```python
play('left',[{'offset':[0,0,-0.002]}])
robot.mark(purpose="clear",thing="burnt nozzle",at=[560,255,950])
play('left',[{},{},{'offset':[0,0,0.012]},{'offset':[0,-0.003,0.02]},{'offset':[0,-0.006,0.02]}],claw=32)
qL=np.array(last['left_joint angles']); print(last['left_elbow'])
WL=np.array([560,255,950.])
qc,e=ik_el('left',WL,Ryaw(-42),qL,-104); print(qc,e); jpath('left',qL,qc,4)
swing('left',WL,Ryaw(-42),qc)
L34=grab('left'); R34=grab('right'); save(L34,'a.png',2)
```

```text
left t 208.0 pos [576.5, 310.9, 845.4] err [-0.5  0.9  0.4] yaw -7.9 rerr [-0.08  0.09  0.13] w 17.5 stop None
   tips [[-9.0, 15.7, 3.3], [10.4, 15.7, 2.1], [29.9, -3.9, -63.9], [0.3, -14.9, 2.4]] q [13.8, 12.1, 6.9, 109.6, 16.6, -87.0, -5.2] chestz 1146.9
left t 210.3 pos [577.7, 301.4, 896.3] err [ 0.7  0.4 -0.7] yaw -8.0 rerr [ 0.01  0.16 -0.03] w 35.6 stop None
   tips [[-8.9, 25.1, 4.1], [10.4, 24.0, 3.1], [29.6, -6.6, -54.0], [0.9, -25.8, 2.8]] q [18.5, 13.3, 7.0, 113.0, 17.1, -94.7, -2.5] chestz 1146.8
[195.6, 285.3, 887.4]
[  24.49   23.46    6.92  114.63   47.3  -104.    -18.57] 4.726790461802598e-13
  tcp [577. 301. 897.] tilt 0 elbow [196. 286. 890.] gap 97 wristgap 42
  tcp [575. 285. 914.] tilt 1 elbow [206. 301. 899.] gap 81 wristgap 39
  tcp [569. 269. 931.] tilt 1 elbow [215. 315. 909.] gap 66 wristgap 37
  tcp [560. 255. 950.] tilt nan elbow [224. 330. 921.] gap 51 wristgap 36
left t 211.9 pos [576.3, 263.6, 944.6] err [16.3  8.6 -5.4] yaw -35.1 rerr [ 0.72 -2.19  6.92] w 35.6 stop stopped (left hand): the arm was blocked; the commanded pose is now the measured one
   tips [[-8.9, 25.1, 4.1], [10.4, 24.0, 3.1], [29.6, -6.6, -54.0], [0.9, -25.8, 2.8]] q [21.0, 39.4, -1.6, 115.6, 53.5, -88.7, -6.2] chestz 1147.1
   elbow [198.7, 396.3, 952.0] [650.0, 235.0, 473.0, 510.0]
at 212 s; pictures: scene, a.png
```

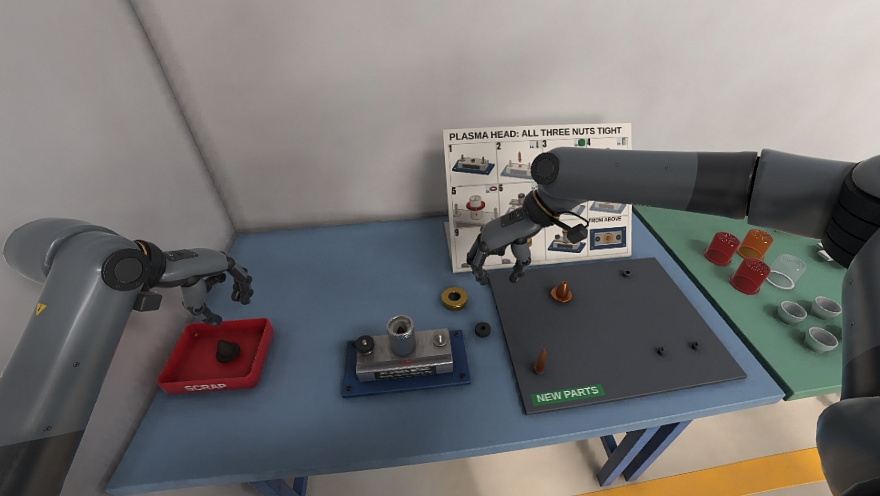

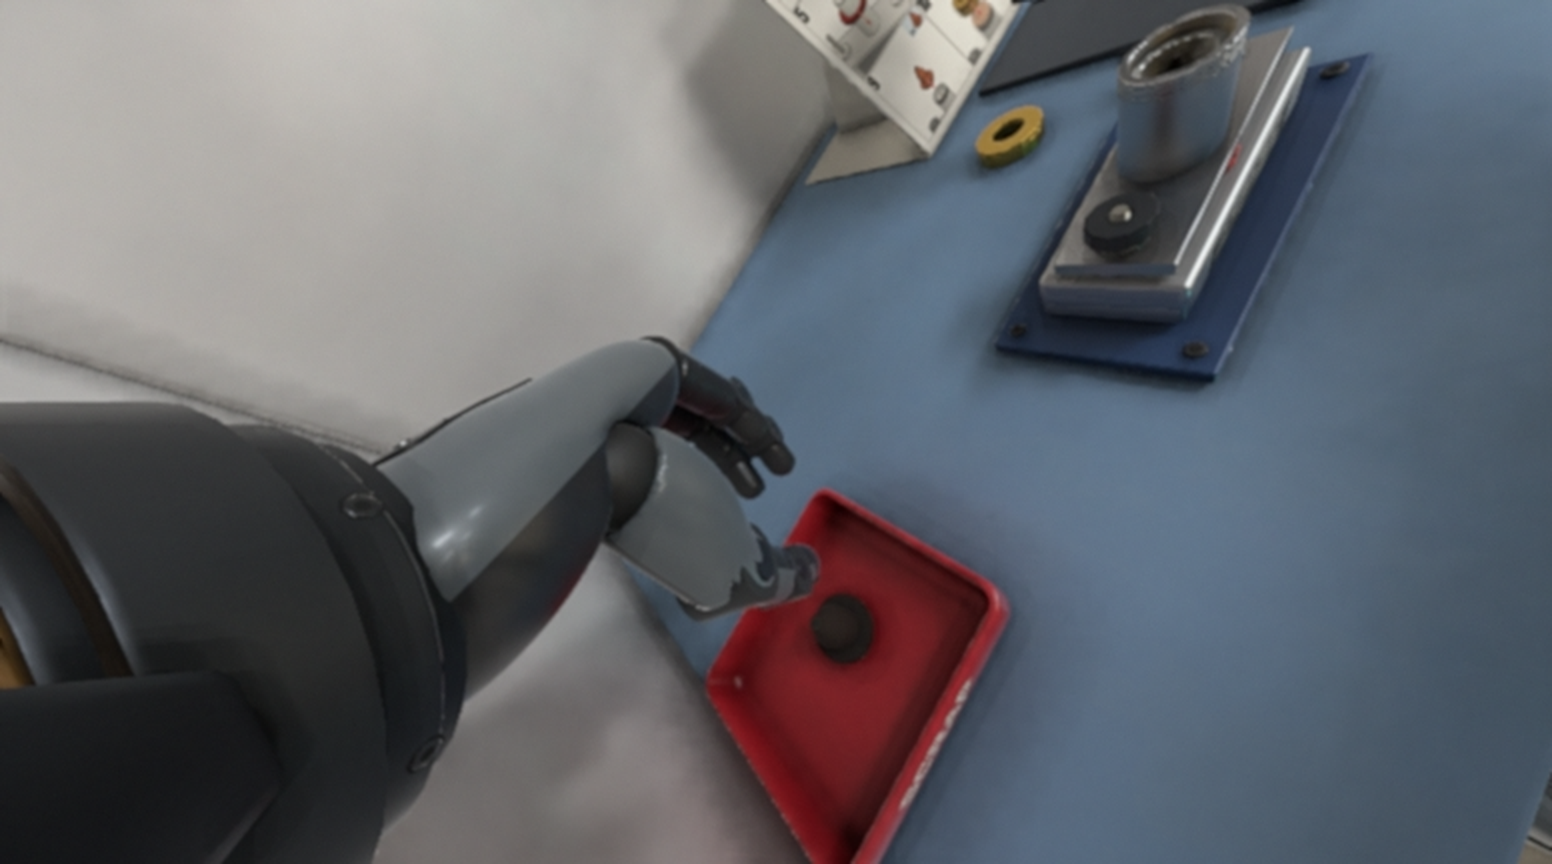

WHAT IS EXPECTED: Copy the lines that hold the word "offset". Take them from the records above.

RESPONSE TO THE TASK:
play('left',[{'offset':[0,0,-0.002]}])
play('left',[{},{},{'offset':[0,0,0.012]},{'offset':[0,-0.003,0.02]},{'offset':[0,-0.006,0.02]}],claw=32)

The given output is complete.